Rédigé par notre équipe le 25 juin 2019.

Le temps est à l’apaisement en ce début d’été. La Macronie a étrangement passé sans trop d’encombres un printemps qui s’annonçait explosif et après une longue campagne pour dire que le mouvement des gilets jaunes était fini, la stratégie consiste désormais à ignorer ceux qui n’ont pas remisé leur gilet dans la boite à gants. Dans cette vaste entreprise de calfeutrage, certains maux ressurgissent malgré les efforts de quelques puissants pour enterrer une vérité coupable. Les dernières révélations concernant la charge qui a failli coûter la vie à une gilet jaune niçoise ne peuvent rester sans réponse.

 

Le 23 mars dernier, les Français disaient non au système Macron pour la dix-neuvième fois de suite. Une volonté farouche de se faire entendre face à un pouvoir qui avait opté pour la mise dans l’illégalité du mouvement. C’est ainsi que le centre-ville de Nice avait été bouclé par les forces de l’ordre dont la consigne était d’arrêter tout individu arborant du jaune ou un facies pas assez sympathique à l’évocation d’Emmanuel Macron. Malgré ces directives dignes d’une République bananière, quelques irréductibles s’étaient retrouvés place Garibaldi pour se faire entendre dans pacifisme le plus absolu. Un crime de lèse-majesté que des petits potentats locaux ont voulu faire payer au prix fort malgré le refus de gendarmes de se livrer à une infamie.

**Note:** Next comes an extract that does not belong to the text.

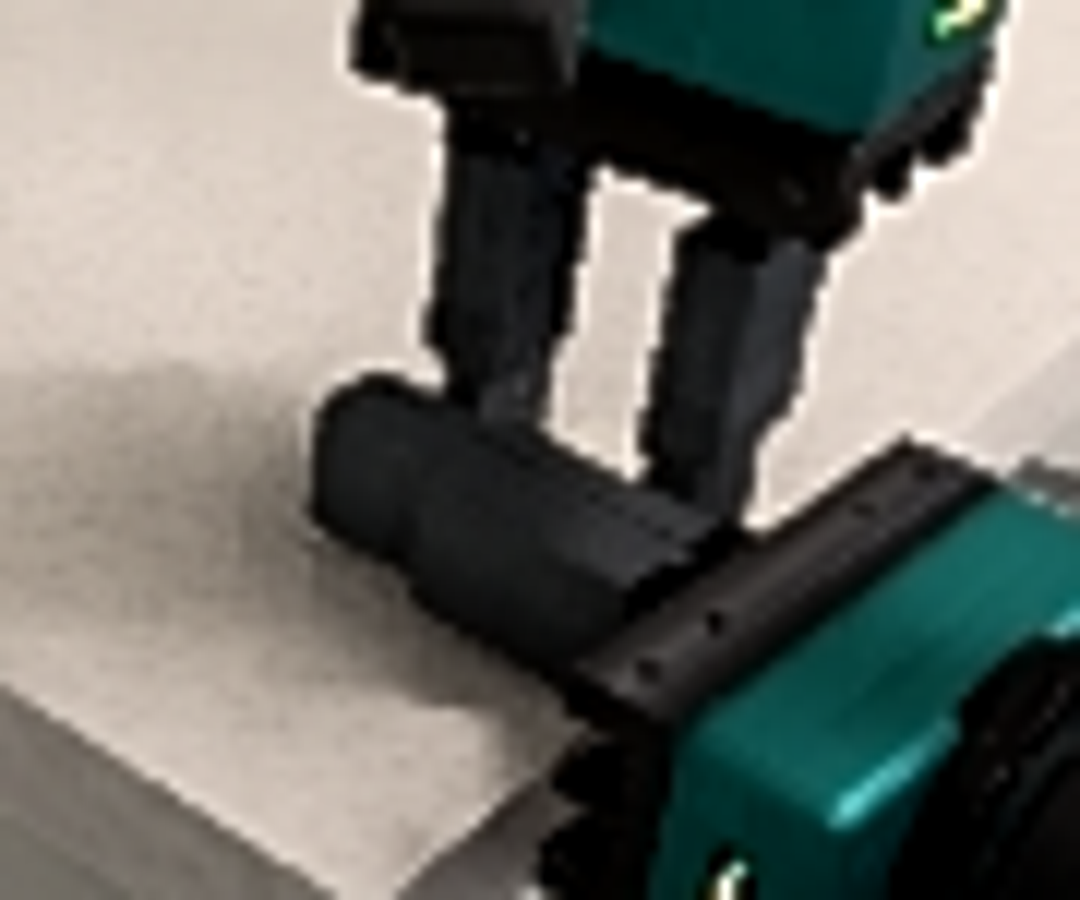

Quand la gendarmerie refuse de faire la milice

C’est ainsi que Mediapart vient de révéler un nouvel élément troublant dans une affaire qui sent déjà bon le scandale d’Etat. Le commissaire qui s’est pris le 23 mars pour un justicier à la main lourde, Rabah Souchi, était loin de faire l’unanimité au sein des forces de l’ordre. Face à quelques gilets jaunes très calmes et aux cheveux grisonnants, ce commissaire a ordonné à un peloton de gendarmes mobiles de leur foncer dessus afin de faire regretter aux gilets jaunes d’avoir bravé un interdit inique. Sauf que les envies de violence de ce Rabah Souchi n’ont pas trouvé un écho favorable auprès du chef des gendarmes. Ce dernier a fait savoir au petit excité de service qu’une telle réponse serait « totalement disproportionnée » alors que « l’ambiance était très tranquille » et que le groupe était « composé essentiellement de femmes et de personnes âgées, sans casse, sans projectiles ».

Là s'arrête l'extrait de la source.